Gloire à nos martyrs !
A. N.-Q.
(1) Ameur Mohand du nom de guerre Mhend Iâakouren, Amar Oussaïd du nom de guerre Mohand Igharbiyen, un des djounoud de la 3e compagnie, Saïdani Arezki, djoundi de la 3e compagnie, originaire de Yakouren, Rabah Nath Wouchen. Amar Oussaïd du nom de guerre Mohand Igharbiyen, un des djounoud de la 3e compagnie qui vient juste de nous quitter, ce vendredi 30 janvier, Saïdani Arezki et Yebka Mehfouf, des maquisards de la 3e compagnie du bataillon de choc, originaires de Yakouren et d’Azeffoun, et Rabah Nath Wouchen.
(2) Le commandant Moh Ouali dit Chéri-bibi, l’aspirant Mohand Salah Saâdi, l’aspirant Moh Arezki Ouakouak dit Moh Arezki Amchtouh, Chaïb Mohand Ourabah, le lieutenant Hocini Lahlou, Oumira et bien d’autres…

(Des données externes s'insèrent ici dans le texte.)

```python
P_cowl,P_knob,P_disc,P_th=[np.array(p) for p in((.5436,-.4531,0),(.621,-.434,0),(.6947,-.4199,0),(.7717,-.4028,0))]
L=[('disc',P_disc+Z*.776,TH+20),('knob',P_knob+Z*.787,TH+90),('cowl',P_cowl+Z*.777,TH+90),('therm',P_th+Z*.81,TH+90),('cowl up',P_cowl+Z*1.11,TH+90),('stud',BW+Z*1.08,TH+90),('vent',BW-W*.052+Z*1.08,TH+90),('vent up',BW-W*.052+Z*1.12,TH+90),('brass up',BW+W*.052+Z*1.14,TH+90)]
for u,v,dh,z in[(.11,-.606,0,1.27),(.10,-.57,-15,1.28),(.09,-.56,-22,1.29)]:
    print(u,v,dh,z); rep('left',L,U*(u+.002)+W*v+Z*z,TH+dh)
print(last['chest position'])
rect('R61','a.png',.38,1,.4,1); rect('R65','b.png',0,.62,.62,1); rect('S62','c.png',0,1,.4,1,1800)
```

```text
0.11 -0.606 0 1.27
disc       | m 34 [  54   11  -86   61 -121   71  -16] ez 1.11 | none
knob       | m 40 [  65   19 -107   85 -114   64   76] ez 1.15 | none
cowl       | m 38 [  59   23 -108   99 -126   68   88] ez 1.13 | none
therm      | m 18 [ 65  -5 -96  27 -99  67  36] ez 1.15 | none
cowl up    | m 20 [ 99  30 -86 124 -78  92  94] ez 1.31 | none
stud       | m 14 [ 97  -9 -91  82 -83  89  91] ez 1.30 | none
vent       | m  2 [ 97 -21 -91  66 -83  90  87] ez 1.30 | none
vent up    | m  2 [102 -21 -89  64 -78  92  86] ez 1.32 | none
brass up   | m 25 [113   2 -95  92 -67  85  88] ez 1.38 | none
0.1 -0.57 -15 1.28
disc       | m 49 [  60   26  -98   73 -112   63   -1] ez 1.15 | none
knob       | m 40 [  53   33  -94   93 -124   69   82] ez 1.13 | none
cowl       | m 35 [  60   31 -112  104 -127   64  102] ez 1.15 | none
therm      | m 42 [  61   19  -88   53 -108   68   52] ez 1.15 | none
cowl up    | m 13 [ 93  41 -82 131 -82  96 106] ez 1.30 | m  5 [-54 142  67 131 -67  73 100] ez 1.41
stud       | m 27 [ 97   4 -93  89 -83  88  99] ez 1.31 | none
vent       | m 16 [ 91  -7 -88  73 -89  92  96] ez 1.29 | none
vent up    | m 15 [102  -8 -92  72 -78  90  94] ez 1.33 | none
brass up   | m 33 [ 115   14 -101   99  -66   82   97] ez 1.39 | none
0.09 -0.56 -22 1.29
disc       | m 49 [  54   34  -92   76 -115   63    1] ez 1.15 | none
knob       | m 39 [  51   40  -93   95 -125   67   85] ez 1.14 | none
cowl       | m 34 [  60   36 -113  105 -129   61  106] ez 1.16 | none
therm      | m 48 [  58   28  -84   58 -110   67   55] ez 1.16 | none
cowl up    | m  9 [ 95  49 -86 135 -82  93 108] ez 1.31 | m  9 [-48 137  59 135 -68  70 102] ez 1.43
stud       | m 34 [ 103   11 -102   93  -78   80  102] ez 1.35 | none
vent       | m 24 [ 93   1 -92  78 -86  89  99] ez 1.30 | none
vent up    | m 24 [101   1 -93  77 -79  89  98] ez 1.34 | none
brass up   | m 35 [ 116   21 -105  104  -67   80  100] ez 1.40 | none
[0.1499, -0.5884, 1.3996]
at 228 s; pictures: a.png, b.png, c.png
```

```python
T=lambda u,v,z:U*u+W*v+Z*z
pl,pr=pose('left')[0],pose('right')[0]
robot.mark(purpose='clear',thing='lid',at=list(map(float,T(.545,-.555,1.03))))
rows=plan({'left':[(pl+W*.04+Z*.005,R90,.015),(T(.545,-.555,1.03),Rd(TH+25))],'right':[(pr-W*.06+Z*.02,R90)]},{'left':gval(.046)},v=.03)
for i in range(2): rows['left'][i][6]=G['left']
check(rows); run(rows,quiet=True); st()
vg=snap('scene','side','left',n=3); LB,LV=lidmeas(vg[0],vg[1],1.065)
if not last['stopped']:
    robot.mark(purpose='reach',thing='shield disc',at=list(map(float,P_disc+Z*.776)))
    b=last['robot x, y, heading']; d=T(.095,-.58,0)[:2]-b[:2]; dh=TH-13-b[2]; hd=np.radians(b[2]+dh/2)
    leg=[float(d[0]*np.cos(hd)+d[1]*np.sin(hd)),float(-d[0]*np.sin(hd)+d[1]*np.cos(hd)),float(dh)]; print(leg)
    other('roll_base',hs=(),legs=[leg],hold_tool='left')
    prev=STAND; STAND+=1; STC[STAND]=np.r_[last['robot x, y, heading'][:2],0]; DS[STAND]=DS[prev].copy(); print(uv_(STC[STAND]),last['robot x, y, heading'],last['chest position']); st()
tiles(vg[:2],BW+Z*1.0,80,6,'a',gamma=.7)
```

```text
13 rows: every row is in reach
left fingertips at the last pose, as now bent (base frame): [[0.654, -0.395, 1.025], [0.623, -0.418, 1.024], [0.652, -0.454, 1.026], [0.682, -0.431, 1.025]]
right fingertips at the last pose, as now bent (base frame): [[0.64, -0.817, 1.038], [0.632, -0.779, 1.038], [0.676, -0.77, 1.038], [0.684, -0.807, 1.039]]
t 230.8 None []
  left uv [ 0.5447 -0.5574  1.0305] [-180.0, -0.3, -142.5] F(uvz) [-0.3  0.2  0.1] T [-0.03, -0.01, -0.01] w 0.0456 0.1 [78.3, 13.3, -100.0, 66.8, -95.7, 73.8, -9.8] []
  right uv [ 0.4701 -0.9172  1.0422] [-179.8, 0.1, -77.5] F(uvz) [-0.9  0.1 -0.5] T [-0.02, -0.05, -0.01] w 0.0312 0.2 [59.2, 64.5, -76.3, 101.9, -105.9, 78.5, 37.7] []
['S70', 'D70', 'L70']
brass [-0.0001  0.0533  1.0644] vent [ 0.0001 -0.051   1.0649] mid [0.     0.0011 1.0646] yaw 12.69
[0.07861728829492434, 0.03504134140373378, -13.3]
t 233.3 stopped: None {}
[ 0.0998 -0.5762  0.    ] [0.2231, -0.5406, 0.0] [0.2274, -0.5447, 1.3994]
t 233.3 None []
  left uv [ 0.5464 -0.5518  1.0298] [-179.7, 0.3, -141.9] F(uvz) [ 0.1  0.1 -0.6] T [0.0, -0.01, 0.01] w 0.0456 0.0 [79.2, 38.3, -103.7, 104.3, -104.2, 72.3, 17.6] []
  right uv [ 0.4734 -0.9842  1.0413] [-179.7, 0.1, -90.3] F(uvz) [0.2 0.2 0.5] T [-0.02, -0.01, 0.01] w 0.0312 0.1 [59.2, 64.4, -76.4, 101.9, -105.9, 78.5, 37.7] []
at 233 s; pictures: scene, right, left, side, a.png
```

(3) La première compagnie qui a pour chef Oumira, la 2e compagnie sous la conduite de Chaïb Mohand Ourabah, et la 3e avait comme responsable Moh Arezki Amchtoh. C’est ainsi que la première compagnie (Oumira) prend la zone d’Ighil Ali et Seddouk et que celle de Mohand Ourabah s’occupe de la zone du Djurdjura près de Haïzer, tandis que la 3e compagnie est envoyée vers la zone de Melouza, qui renferme Beni Ilmane, Houra et El-Bordj jusqu’à M’sila.
Ndlr : Les opinions exprimées dans cette tribune ouverte aux lecteurs visent à susciter un débat. Elles n’engagent que l’auteur et ne correspondent pas nécessairement à la ligne éditoriale d’Algeriepatriotique.